A recent judgment in the High Court of Justice has provided an insight into how the courts are dealing with winding up petitions in light of the issues presented by the Coronavirus (COVID-19).
The case discussed in this article, Re A Company  EWHC 1551 (the “Case”), was handed down after the Corporate Insolvency and Government Bill (the “Bill”) was made available but prior to it receiving Royal Assent to become an act. Please see our previous articles on the Corporate Insolvency & Governance Act 2020 (the “Act”) and Winding Up Petitions and Coronavirus (COVID-19) accordingly.

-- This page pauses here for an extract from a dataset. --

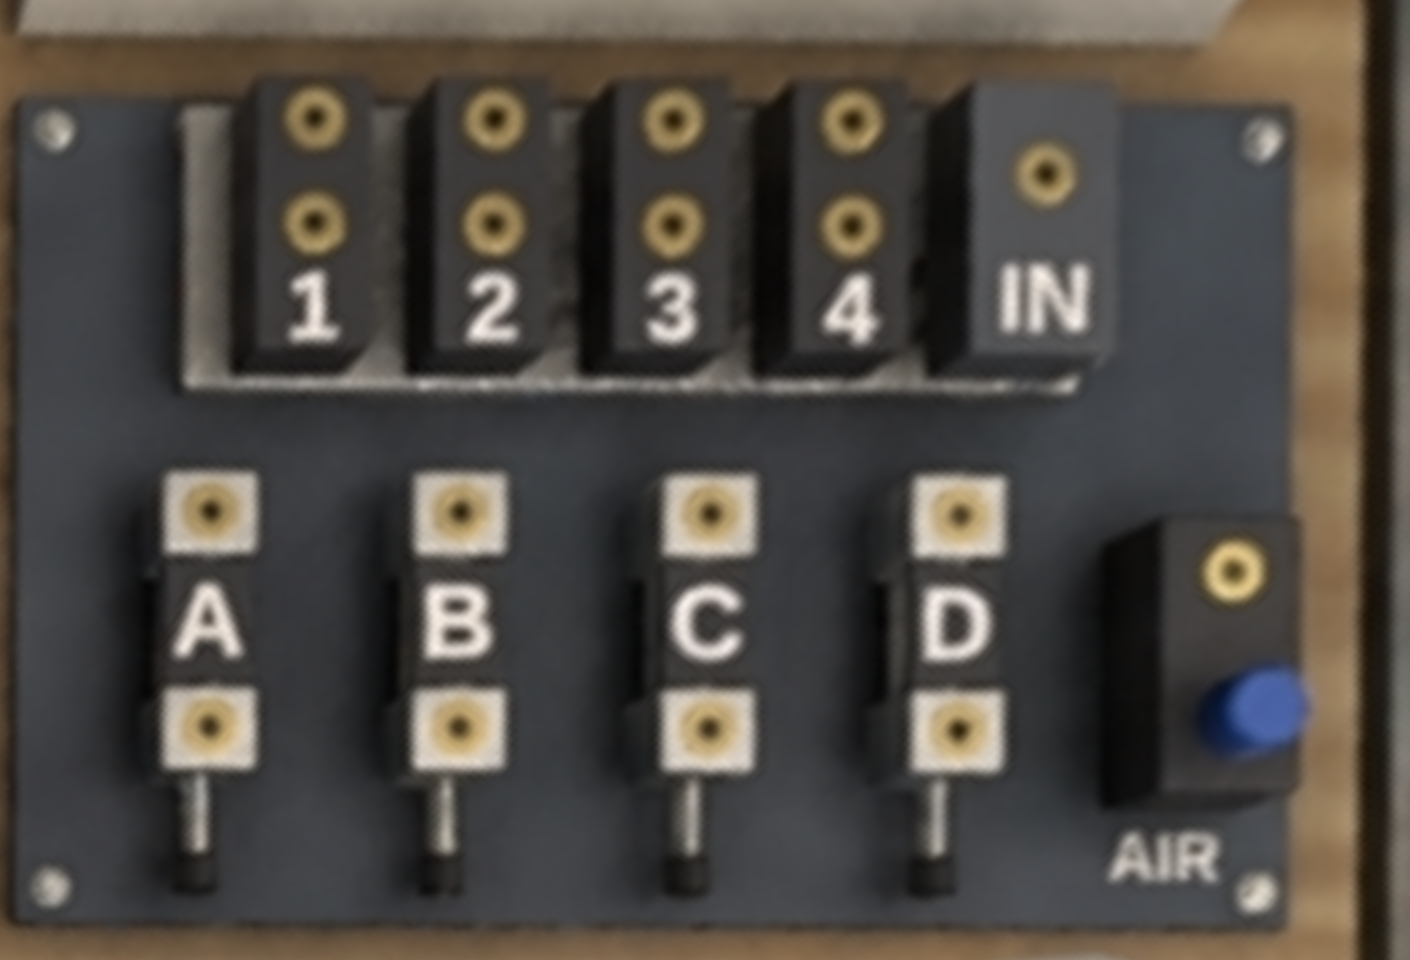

As stated above, the Case was heard before the Act came into force but the provisions contained in the Bill were known and such provisions are fundamentally similar to the provisions of the Act.
The Company issued an application to restrain the advertisement of a winding up petition and proceeding with it generally by the First Respondent and to restrain the presentation of winding up petitions by the Second and Third Respondents. Each of the respondents had served statutory demands on the 27 March 2020 and the First Respondent had presented a winding up petition against the Company on 1 May 2020.
In relation to the petition presented by the First Respondent, the debt related to a loan agreement dated 24 September 2018, of which the loan amount and interest was due and pursued by the First Respondent from December 2019 to January 2020 and of which formal demand was made on 24 January 2020. Such correspondence and formal demand from the First Respondent was met with either silence or holding responses.
In April 2020, the Company circulated a letter to all loan note holders, including each of the respondents effectively blaming COVID-19 for the delay in repayment and asking for patience in regards to repayment.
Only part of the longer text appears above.